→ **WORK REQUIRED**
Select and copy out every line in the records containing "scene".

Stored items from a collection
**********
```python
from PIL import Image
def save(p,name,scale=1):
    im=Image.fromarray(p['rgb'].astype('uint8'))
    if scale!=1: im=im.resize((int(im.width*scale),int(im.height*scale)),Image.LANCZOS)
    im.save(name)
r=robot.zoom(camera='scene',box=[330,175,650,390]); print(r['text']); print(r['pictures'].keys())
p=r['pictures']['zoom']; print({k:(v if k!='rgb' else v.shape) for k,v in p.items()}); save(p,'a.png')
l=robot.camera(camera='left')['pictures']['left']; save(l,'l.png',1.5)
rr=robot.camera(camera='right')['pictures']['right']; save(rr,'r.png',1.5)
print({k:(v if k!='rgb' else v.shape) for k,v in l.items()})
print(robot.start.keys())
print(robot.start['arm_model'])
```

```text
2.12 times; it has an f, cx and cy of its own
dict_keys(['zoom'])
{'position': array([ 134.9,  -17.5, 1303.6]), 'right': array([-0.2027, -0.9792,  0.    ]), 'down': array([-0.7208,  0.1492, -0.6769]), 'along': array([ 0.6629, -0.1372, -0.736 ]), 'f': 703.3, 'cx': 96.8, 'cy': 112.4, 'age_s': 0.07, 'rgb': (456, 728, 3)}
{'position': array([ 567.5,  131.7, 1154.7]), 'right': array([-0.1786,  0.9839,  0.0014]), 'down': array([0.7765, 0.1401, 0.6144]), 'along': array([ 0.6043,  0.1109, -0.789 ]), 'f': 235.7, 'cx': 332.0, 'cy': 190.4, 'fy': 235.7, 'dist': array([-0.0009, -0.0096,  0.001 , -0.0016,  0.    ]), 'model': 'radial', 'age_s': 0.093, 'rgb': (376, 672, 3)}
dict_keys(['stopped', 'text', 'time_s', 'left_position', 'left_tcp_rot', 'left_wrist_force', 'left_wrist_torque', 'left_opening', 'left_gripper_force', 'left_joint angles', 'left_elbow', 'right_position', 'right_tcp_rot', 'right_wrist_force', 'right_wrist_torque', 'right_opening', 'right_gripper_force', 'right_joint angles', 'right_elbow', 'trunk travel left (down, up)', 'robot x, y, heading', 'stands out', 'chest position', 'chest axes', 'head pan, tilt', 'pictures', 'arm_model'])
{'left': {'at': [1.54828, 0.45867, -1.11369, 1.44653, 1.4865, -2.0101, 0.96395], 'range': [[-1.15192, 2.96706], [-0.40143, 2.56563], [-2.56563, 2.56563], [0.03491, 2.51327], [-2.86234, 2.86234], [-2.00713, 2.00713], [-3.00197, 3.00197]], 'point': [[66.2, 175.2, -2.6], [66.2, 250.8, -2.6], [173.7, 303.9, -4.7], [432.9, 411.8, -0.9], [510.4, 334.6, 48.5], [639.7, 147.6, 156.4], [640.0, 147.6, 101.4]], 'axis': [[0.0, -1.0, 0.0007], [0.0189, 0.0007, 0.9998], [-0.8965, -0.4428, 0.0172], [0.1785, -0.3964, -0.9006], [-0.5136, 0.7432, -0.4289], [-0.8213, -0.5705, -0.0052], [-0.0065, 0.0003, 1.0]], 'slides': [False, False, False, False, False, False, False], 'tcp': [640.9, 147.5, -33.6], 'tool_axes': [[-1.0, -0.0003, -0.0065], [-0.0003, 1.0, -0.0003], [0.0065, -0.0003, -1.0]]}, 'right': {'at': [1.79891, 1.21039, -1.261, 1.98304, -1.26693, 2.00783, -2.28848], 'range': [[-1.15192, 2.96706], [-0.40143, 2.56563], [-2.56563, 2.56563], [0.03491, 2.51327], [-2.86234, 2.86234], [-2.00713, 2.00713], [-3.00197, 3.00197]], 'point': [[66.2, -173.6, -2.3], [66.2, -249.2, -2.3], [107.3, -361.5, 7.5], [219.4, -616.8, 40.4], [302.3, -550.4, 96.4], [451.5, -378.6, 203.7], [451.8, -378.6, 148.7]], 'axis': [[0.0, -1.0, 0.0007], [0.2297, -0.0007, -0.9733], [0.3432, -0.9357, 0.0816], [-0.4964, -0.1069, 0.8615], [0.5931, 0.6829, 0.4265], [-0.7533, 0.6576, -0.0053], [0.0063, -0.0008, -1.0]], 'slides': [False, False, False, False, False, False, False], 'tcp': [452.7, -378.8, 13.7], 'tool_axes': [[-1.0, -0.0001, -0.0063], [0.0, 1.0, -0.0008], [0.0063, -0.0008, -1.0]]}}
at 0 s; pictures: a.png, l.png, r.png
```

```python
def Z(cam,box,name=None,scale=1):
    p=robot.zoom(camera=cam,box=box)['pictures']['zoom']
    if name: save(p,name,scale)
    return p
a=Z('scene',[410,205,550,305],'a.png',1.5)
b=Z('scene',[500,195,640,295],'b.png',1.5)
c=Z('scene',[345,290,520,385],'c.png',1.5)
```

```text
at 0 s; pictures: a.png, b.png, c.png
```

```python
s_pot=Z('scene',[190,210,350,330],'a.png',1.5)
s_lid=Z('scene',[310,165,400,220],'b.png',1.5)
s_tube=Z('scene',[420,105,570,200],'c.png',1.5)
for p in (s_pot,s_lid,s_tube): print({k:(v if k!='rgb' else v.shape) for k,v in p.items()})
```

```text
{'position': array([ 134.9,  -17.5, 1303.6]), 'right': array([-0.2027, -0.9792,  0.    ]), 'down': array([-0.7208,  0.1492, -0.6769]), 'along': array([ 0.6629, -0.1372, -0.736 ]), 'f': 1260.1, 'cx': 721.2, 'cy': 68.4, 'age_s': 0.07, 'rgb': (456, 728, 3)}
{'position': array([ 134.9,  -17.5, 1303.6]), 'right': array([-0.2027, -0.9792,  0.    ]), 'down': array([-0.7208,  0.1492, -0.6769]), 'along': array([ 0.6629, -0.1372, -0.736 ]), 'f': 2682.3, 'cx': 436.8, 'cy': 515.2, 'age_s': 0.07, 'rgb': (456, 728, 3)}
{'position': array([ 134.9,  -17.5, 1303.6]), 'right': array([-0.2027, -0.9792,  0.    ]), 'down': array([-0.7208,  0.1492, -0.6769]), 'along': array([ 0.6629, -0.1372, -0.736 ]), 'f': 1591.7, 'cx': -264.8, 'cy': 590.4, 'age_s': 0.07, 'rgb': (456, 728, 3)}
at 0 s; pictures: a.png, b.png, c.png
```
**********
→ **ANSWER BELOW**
r=robot.zoom(camera='scene',box=[330,175,650,390]); print(r['text']); print(r['pictures'].keys())
a=Z('scene',[410,205,550,305],'a.png',1.5)
b=Z('scene',[500,195,640,295],'b.png',1.5)
c=Z('scene',[345,290,520,385],'c.png',1.5)
s_pot=Z('scene',[190,210,350,330],'a.png',1.5)
s_lid=Z('scene',[310,165,400,220],'b.png',1.5)
s_tube=Z('scene',[420,105,570,200],'c.png',1.5)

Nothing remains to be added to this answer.